RANTAU, banuapost.co.id– Tak bermasker ketika melalukan aktivitas di luar rumah, Pemkab Tapin berlakukan tahan KTP atau tanda pengenal lainnya. Untuk mendapatkan kembali tanda identitas diri itu, si pelanggar protokol kesehatan harus datang dengan di dampingi kades atau aparat desanya.
Kondisi demikian dialami sejumlah pengendara yang terjaring razia masker tim gabungan TNI-Polri, Dinkes, i Kecamatan Binuang dan relawan di Binuang, Sabtu (11/7) malam.
“Pada dua jam penindakan, ada sekitar 34 pengendara yang terjaring tidak menggunakan masker. Mereka terdiri dari 21 warga wilayah Binuang dan 13 warga luar,” jelas Babinsa 1010-04 Binuang, Serda Basir.
Pengendara yang terjaring razia masker, sambung Serda Basir, didominasi pengendara roda dua.
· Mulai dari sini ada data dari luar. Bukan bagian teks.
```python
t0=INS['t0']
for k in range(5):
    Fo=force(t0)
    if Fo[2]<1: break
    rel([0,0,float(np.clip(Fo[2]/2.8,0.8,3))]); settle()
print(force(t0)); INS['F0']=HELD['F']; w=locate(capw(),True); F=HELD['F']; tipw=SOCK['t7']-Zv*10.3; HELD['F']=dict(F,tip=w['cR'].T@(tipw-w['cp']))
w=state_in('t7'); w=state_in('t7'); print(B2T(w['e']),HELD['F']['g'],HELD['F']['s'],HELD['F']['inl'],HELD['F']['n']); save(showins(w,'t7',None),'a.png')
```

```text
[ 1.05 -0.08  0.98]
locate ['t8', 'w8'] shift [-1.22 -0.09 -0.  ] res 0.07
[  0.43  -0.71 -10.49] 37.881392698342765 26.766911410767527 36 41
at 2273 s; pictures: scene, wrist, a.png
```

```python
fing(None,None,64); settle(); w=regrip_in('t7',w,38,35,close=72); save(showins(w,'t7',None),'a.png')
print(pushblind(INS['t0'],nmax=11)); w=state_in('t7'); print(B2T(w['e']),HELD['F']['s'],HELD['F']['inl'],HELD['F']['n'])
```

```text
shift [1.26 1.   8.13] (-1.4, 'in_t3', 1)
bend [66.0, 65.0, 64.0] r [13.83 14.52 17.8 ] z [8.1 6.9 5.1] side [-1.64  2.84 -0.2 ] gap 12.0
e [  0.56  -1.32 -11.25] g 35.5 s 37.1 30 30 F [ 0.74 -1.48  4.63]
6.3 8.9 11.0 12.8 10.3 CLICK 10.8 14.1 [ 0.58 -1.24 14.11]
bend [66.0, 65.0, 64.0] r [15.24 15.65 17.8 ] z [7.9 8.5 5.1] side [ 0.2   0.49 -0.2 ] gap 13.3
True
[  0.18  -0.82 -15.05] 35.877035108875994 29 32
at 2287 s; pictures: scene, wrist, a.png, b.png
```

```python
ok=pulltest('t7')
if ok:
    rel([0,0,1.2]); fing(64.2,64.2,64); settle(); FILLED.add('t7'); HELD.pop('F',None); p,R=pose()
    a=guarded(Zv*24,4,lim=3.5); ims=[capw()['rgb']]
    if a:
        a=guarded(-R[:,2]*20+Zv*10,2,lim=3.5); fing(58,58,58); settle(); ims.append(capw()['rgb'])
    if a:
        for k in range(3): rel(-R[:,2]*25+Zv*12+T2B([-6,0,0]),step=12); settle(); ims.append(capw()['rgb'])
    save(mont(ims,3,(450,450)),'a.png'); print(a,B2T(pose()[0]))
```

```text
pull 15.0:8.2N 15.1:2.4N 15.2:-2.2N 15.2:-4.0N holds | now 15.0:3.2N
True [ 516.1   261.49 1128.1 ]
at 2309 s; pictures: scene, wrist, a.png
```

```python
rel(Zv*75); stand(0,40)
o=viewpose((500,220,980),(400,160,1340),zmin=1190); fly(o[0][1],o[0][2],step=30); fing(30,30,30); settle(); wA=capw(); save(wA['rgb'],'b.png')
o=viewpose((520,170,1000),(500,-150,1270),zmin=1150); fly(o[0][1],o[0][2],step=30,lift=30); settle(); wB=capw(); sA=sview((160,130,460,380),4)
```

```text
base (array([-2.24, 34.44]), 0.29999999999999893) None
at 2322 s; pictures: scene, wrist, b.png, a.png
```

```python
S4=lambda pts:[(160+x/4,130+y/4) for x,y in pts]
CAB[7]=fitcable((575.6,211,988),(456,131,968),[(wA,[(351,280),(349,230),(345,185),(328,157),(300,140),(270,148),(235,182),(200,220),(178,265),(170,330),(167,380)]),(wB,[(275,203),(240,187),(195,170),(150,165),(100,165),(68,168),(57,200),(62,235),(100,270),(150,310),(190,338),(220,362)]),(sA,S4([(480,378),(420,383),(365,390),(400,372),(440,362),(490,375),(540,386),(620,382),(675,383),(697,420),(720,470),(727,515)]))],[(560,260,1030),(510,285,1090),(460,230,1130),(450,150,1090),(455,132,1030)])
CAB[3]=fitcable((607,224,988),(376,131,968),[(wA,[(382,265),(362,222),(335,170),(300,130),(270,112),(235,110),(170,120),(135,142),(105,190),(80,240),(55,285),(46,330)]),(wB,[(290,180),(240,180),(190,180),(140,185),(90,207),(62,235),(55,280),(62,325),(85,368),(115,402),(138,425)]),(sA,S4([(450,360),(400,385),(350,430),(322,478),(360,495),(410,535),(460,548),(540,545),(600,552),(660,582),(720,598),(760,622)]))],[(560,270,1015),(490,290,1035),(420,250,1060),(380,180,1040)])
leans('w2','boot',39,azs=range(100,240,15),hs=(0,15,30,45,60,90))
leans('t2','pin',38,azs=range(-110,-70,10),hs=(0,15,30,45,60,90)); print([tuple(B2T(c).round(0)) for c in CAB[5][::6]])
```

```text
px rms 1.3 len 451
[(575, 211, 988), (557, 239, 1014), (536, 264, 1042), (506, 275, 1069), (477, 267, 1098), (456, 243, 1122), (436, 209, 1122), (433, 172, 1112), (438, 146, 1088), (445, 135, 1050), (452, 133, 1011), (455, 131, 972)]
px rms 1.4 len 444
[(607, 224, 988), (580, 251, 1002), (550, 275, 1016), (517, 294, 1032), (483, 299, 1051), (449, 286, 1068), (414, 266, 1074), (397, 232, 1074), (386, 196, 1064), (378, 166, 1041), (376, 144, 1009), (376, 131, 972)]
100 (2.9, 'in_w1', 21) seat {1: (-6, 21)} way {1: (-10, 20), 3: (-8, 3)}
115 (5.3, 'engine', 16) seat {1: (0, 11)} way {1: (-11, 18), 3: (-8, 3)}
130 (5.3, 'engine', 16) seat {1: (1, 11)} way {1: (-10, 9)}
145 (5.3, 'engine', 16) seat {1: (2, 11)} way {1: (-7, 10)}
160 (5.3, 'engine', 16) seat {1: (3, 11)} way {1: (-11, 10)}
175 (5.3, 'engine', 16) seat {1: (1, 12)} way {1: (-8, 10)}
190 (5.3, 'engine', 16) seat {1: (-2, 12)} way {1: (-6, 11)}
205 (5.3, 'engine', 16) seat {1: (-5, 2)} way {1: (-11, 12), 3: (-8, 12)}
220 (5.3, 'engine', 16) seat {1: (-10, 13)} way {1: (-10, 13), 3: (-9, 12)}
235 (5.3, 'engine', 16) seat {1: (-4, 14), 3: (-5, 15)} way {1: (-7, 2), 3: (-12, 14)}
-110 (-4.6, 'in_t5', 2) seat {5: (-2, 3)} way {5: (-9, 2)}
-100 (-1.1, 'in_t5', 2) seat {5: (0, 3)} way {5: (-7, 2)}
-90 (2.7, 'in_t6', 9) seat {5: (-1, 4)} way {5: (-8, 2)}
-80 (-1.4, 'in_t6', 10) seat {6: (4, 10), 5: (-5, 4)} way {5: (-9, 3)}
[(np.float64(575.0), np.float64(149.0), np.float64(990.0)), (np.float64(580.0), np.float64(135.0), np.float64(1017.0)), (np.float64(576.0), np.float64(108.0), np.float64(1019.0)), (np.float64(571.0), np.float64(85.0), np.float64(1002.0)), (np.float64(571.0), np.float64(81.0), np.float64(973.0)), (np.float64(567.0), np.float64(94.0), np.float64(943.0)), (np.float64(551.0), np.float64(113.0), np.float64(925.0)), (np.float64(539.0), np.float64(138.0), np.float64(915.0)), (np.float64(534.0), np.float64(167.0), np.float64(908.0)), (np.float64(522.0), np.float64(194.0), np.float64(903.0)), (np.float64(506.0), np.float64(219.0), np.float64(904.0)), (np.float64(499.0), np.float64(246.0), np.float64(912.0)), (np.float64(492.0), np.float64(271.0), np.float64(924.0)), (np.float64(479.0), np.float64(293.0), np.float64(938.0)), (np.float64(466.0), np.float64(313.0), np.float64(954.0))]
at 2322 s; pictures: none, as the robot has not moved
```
Sedang lokasi razia, difokuskan di simpang empat baypass.
“Soalnya di tempat tersebut merupakan pusat keramaian dan berkumpulnya banyak orang,” imbuh Serda Basir.
Dengan razia pendisiplinan protokol kesehatan ini, sambung Serda Basir, diharapkan masyarakat dapat memahami akan pentingnya penggunaan masker di tengah pandemi Covid-19 saat ini.
“Razia penggunaan masker tersebut tidak hanya dilaksanakan di jalanan. Namun juga akan dilaksanakan di sejumlah lokasi, di antaranya pasar-pasar tradisional dan lokasi yang berpotensi menjadi pusat keramaian lainnya,” jelasnya. (yb/*/foto: ist)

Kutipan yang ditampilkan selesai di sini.